So, how to make a good first impression? How to lead your users into actually using your software? I don't want the results of all of my efforts to be the unused whatsit at the bottom of the drawer of lost gadgets. At the very least, I want users to tell me why my can opener is useless and send it back for a refund. In order to get to that point, I'm going to need them to use it to try to open just one can. And, if they've never seen a can before, along the way I need to let them know that food is stored in it, that they need to go and buy one at the store first ("remember, you'll need to pay for it before leaving..you'll need money for that, which comes from.."), etc.. And that's what I think initial user experience is all about. Not making assumptions about what users do and don't know while accommodating different levels of user interest, experience and curiosity.

OK, enough technical blah blah blah -- to specifics. One of the many nice things about Eclipse is that it already has an enormous amount of infrastructure supporting User Assistance. And, one of the challenging things about Eclipse -- at least for me -- is that employing that infrastructure is going to involve some fiddly bits and dipping into a lot of different areas.

Help!!


You need some! Really. User's like it!

There are many gaps in the overall Agent Modeling Platform, but the products I'm developing are focussed solely on developing Agent-Based Models and there is a lot to that -- users need to be able to figure out how to use the can opener, but they also need to now why and for what they might want to use one. We're lucky enough to have one Manual for an earlier related tool (written by Damon Centola), so I started with integrating that into the docs for Ascape a related tool I worked on for about ten years prior to moving to the Eclipse platform. That meant a lot of work just trying to parse a manual from Word to Apple Pages to HTML output to readable, well-formatted HTML output -- and then moved on to write the Help as well as integrate that with other aspects of the system. Then I started in on creating some (pretty extensive and reasonably complete, I think) user documentation including design overviews, user tools, and examples. By the way, it sounds like an obvious point, but it's good to think a lot about how your documentation is organized.
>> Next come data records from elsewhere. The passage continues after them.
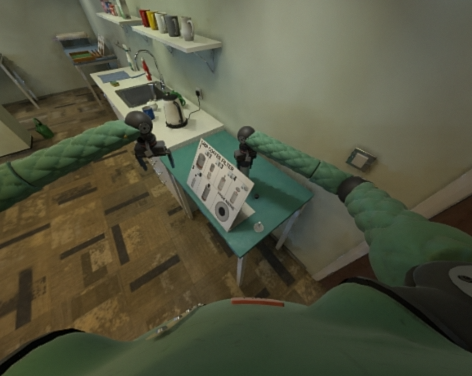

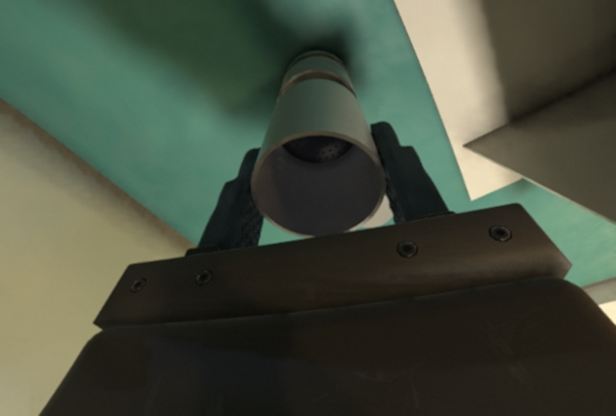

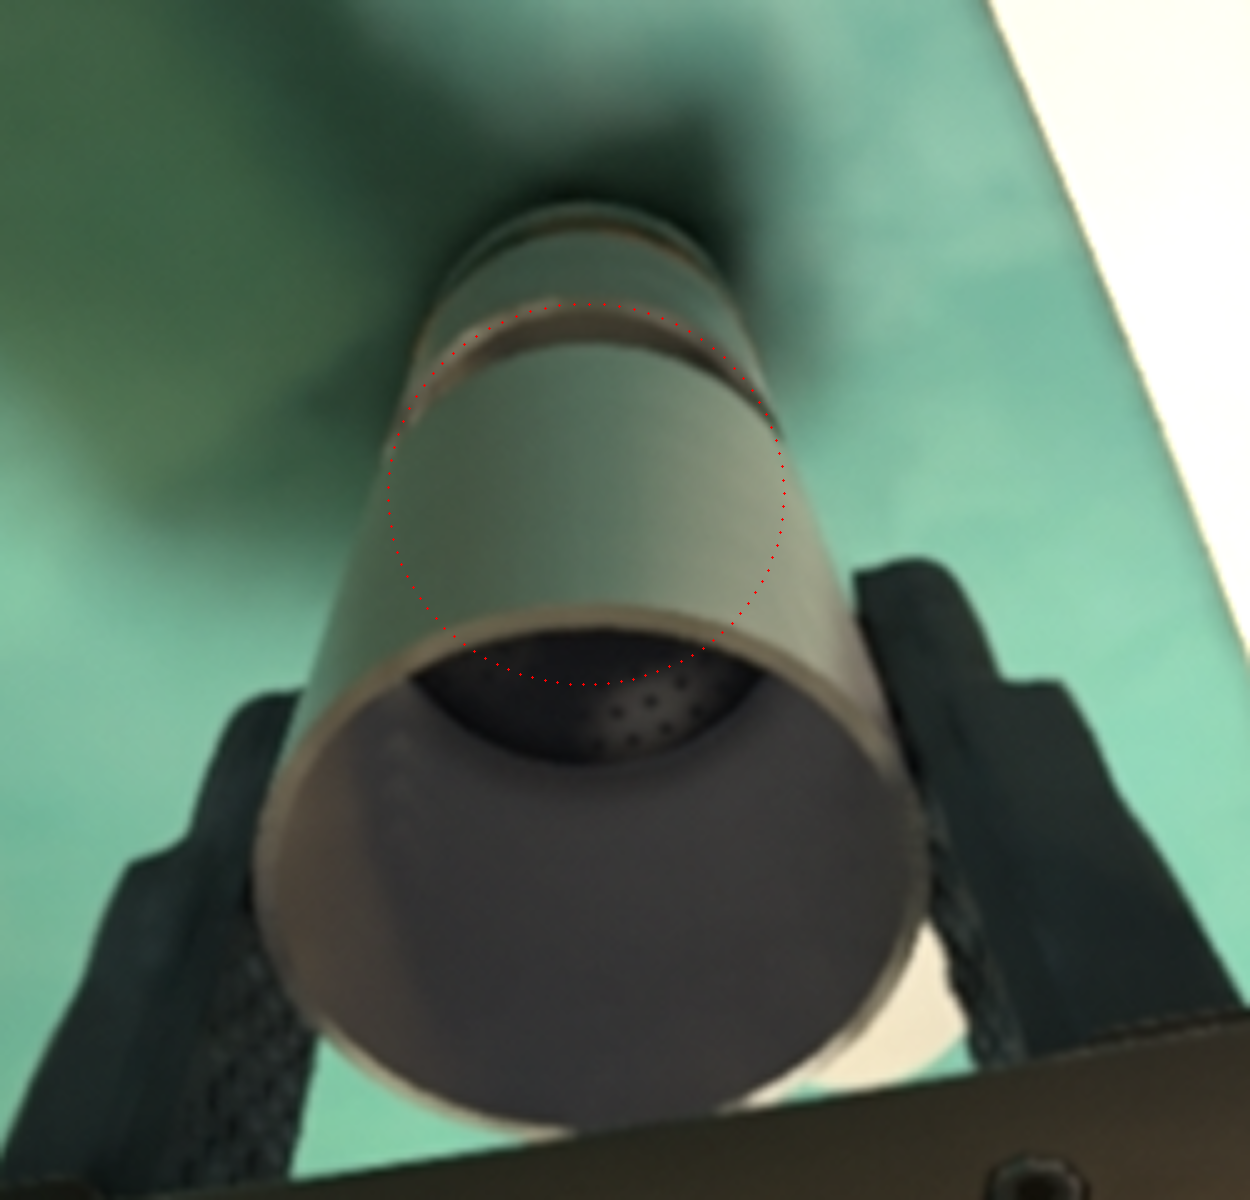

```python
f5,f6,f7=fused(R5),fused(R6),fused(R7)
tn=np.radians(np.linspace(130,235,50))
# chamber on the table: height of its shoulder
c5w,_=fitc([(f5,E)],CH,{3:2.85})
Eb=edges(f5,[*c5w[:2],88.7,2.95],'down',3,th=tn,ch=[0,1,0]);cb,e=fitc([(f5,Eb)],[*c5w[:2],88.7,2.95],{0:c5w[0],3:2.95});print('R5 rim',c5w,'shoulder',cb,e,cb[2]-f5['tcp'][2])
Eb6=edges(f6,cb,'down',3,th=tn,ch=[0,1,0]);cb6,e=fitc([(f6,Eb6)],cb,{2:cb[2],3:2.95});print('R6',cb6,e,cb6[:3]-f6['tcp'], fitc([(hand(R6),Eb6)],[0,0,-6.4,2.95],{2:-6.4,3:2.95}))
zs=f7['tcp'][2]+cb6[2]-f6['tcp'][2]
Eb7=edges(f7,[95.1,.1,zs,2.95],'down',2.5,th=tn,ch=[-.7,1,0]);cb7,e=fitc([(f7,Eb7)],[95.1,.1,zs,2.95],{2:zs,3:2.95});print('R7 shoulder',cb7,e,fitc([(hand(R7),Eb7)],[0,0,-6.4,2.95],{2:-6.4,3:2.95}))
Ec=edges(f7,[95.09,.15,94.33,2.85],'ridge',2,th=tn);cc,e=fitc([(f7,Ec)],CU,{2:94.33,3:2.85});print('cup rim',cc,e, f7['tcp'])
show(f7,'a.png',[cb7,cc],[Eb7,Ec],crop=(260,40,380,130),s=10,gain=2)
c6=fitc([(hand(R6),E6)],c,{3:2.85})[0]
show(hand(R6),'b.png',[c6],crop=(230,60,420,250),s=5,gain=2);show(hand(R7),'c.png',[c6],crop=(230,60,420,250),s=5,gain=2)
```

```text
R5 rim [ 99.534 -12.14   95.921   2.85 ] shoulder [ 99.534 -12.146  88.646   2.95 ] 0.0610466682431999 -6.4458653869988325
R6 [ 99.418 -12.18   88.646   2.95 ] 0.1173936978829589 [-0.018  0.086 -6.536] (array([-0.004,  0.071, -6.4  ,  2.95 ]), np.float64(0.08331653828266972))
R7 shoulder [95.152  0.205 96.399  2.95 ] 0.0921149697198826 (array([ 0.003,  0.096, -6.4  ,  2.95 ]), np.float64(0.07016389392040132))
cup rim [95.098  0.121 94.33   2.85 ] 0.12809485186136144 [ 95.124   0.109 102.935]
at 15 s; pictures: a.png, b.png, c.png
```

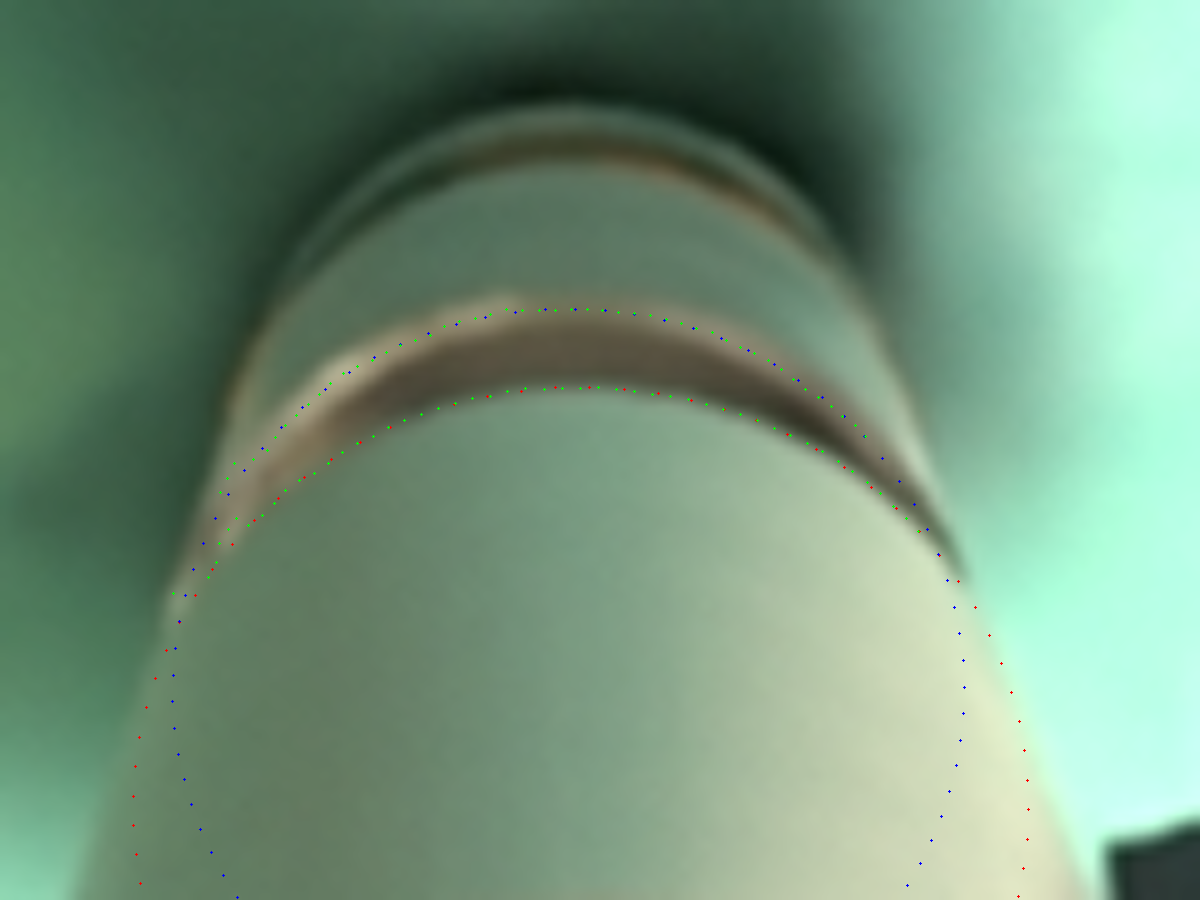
The basic documentation outline for the core Eclipse projects is very good, and while the overall design won't fit perfectly for every project, it's a good place to start and following the common outline provides a seamless experience to users as they move from one Eclipse related tool to another.
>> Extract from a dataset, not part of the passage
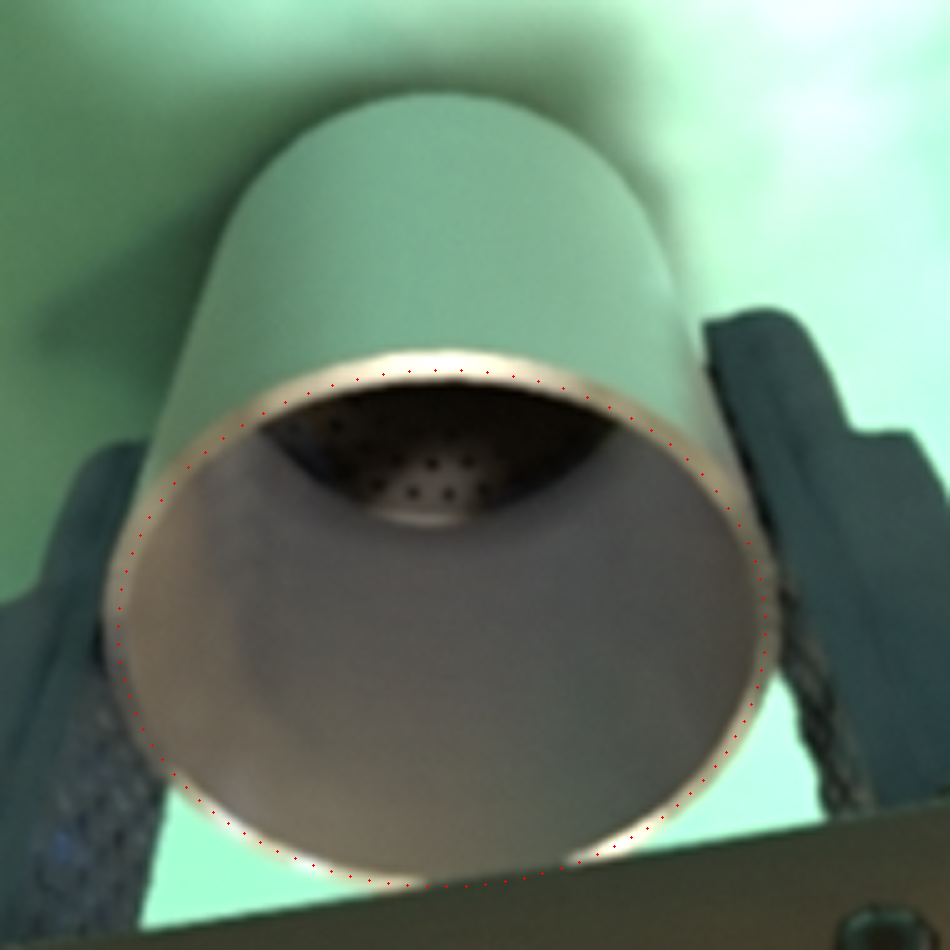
The Eclipse TOC editor works quite well for all of this -- there is only one plug-in point to maintain and the maintaining hierarchical structures is easy. Even better, the Eclipse ecosystem now supports some really good tools for creating and most importantly maintaining help content and doing so in a distributed automated way. A number of months back I spent a great deal of time stealing and modifying XText's documentation system. Now we can write all of the AMP documentation in WikiText, launch an ant script, and get all kinds of docs automagically generated. When complete we had nearly two hundred pages of PDF text including the converted Ascape manual, as well as online help and Eclipse integrated help.

Welcome!


The next piece is providing a way for users to be guided into actually using these cheat sheets, references and so on. For that, Eclipse has the welcome screen. The welcome screen is a really nice feature of Eclipse that is under-appreciated and a bit under-utilized. Part of that may be that it is surprisingly difficult to get up to speed with how to use it. There are a number of pieces that have to work together -- a theme I'll return to below -- and you have to poke around quite a bit to figure out where the points of integration are with other projects. For example, for my IDE build, I wanted to be able to turn off some help items that my users probably wouldn't need -- like plug-in development samples -- while keeping some they would, like for (the perennially problematic) SVN integration.
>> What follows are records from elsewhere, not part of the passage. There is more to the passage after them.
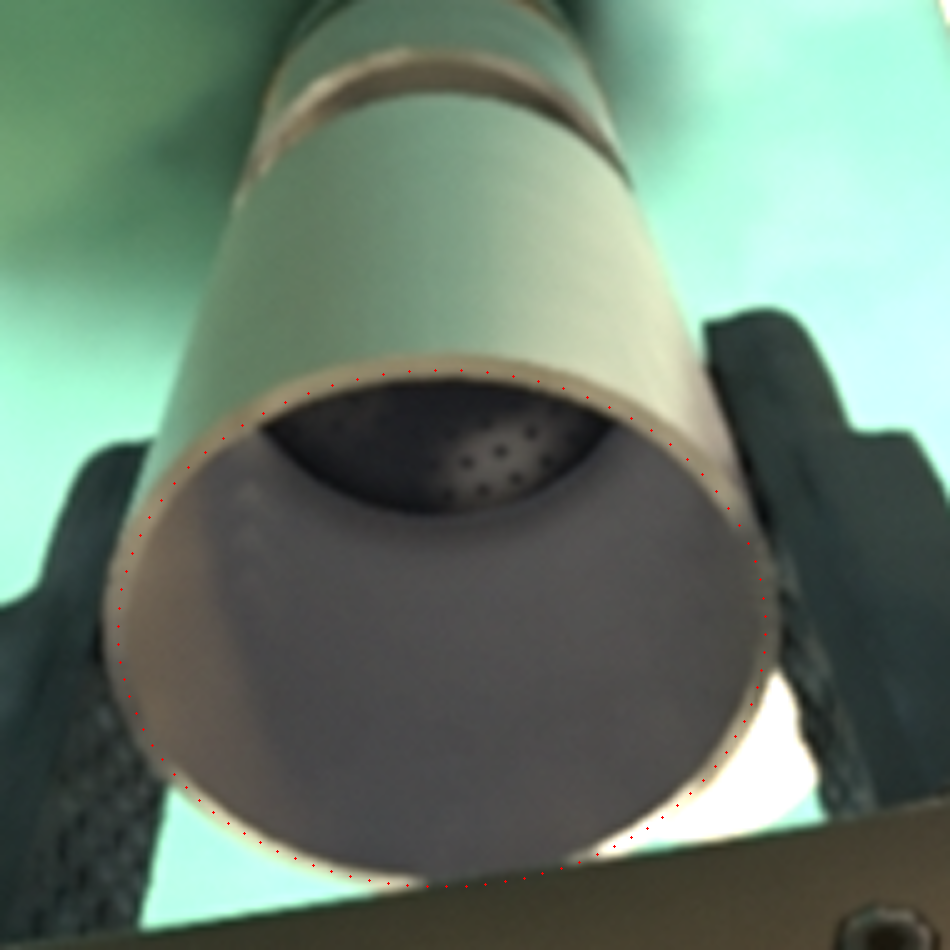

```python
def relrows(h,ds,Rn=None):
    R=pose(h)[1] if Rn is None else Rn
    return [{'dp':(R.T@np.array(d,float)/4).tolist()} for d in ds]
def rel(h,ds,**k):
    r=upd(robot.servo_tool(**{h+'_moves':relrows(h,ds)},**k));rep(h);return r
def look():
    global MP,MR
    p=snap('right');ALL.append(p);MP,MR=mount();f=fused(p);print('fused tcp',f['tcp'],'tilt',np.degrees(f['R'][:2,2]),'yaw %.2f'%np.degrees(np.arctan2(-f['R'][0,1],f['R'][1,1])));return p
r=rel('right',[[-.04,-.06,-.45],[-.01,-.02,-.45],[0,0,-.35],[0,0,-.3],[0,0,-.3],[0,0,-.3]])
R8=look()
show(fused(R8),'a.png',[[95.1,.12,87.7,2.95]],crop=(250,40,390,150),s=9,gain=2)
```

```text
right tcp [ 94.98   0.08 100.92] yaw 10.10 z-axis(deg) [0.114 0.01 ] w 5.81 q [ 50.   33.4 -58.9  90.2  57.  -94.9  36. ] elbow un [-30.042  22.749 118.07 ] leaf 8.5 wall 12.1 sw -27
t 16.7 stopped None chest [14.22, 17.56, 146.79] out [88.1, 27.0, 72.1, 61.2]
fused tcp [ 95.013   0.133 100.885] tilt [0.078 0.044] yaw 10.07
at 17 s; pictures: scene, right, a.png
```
What you end up with is really useful -- if users use it. But I've watched a fair number of neophyte users start out with the software from scratch, and what is the first they do when they launch the software? Click on the "close" button to get rid of the this weird view that is blocking the software! That's in large part due to the initial Eclipse start page that had a bunch of cool symbols on it but really, it's actually not at all apparent why it would be at all useful. So the first change to make for an IDE build is to change the style to Slate, which brings up the four or five main categories along with a description of why they might be useful.

Cheat Sheets


I'd already spent some time getting up to speed on Cheat Sheets. Cheat Sheets aren't something that I personally use a lot -- they are generally a bit to linear feeling for me -- but I'd probably benefit from doing so, just as I'd probably benefit from reading the damn manuals before blindly diving into implementation! My fellow developer and ABM tool user Ed Mackerrow has been pushing me to use them more as he's found that they work really well for easing people into tools.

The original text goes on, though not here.